10-KPeriod: FY2011

STARBUCKS CORP Annual Report, Year Ended Oct 2, 2011

Filed November 18, 2011For Securities:SBUX

Summary

Starbucks Corporation's 2011 10-K report highlights a year of robust growth and improved profitability, driven by strong performance in its company-operated stores, particularly in the United States, and continued international expansion. The company demonstrated resilience despite headwinds from rising commodity costs, effectively leveraging increased sales and optimizing store-level economics to drive an 8% increase in global comparable store sales. This growth translated into higher operating income and a significant improvement in earnings per share (EPS) to $1.62. Key strategic initiatives included refining store operations through technology upgrades, expanding the food warming program into new markets like China, and successfully transitioning its consumer packaged goods business to a direct distribution model. The company also continued its disciplined approach to store growth, with a primary focus on international markets, while managing its capital effectively through share repurchases and dividend payments. Management expressed confidence in its business model and brand strength, setting a positive outlook for fiscal year 2012.

Financial Statements
Beta
Revenue$11.70B
Cost of Revenue$4.92B
Gross Profit$6.78B
Operating Expenses$10.18B
Operating Income$1.73B
Interest Expense$33.30M
Net Income$1.25B
EPS (Basic)$0.83
EPS (Diluted)$0.81
Shares Outstanding (Basic)1.50B
Shares Outstanding (Diluted)1.54B

Key Highlights

  • 1Consolidated net revenues increased by 9% to $11.7 billion, primarily driven by an 8% rise in global comparable store sales.
  • 2Operating income grew to $1.7 billion, with operating margin expanding to 14.8% from 13.3% in the prior year, despite higher commodity costs.
  • 3EPS rose to $1.62, up from $1.24 in the previous year, aided by improved sales leverage and certain one-time gains.
  • 4Company-operated stores generated 82.3% of total net revenues, with the US segment accounting for the majority of sales.
  • 5International net revenues increased by 15%, reflecting foreign currency translation benefits and a 5% rise in comparable store sales.
  • 6The company successfully transitioned its consumer packaged goods (CPG) distribution to a direct model, contributing to a 22% revenue increase in that segment.
  • 7Starbucks returned approximately $945 million to shareholders through share repurchases and dividends in fiscal 2011.
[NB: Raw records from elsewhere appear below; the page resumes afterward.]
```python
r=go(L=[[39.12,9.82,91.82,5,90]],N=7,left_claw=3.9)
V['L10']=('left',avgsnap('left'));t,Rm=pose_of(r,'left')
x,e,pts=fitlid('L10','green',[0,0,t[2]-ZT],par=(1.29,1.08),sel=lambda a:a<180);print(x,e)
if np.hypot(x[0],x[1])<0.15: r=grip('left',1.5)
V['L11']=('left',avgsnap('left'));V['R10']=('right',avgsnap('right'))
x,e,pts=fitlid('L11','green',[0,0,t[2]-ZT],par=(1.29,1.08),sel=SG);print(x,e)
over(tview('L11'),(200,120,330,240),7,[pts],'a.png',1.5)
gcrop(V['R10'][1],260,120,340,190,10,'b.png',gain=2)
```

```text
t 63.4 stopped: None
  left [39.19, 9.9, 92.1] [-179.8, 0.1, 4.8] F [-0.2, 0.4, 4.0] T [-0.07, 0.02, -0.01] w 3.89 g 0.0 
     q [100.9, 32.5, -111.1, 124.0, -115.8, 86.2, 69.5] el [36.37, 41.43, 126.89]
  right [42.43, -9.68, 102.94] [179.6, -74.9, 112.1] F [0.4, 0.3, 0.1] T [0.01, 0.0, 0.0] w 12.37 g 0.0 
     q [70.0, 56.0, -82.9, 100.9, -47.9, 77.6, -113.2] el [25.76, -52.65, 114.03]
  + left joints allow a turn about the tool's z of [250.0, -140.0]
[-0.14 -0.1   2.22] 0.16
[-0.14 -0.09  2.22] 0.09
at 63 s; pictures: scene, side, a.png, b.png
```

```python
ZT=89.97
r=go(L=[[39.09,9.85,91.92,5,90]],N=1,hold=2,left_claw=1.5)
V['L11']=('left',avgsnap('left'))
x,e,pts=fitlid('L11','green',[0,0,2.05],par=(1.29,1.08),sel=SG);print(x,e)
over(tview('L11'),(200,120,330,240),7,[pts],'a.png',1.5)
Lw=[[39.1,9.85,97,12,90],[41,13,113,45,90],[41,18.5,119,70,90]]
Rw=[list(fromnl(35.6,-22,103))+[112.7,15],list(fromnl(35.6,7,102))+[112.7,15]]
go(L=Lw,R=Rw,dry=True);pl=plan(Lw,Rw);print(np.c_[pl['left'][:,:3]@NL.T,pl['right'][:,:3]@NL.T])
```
Frequently Asked Questions

Starbucks reported strong financial performance in fiscal year 2011, with a 9% increase in consolidated net revenues to $11.7 billion. This growth was driven by an 8% increase in global comparable store sales. Operating income increased to $1.7 billion, and earnings per share (EPS) rose to $1.62, reflecting improved sales leverage and operational efficiencies despite higher commodity costs.

The US segment, which represents the largest portion of revenue (69%), saw a 6% increase in total net revenues, primarily due to an 8% rise in comparable store sales. The International segment, contributing 22% of total net revenues, experienced a 15% revenue increase, boosted by favorable foreign currency translation and a 5% rise in comparable store sales.

Key strategic initiatives included refining store operations through technology upgrades, expanding the food warming program into markets like China, successfully transitioning the consumer packaged goods (CPG) business to a direct distribution model, and continuing disciplined global store expansion, with a focus on international markets. The company also returned capital to shareholders through share repurchases and dividends.

For fiscal year 2012, Starbucks anticipated moderate revenue growth, driven by mid-single-digit comparable store sales growth, new store openings, and strong performance in the CPG business. The company also projected modest improvements in consolidated operating margin and EPS, while planning for increased capital expenditures related to store renovations and manufacturing capacity.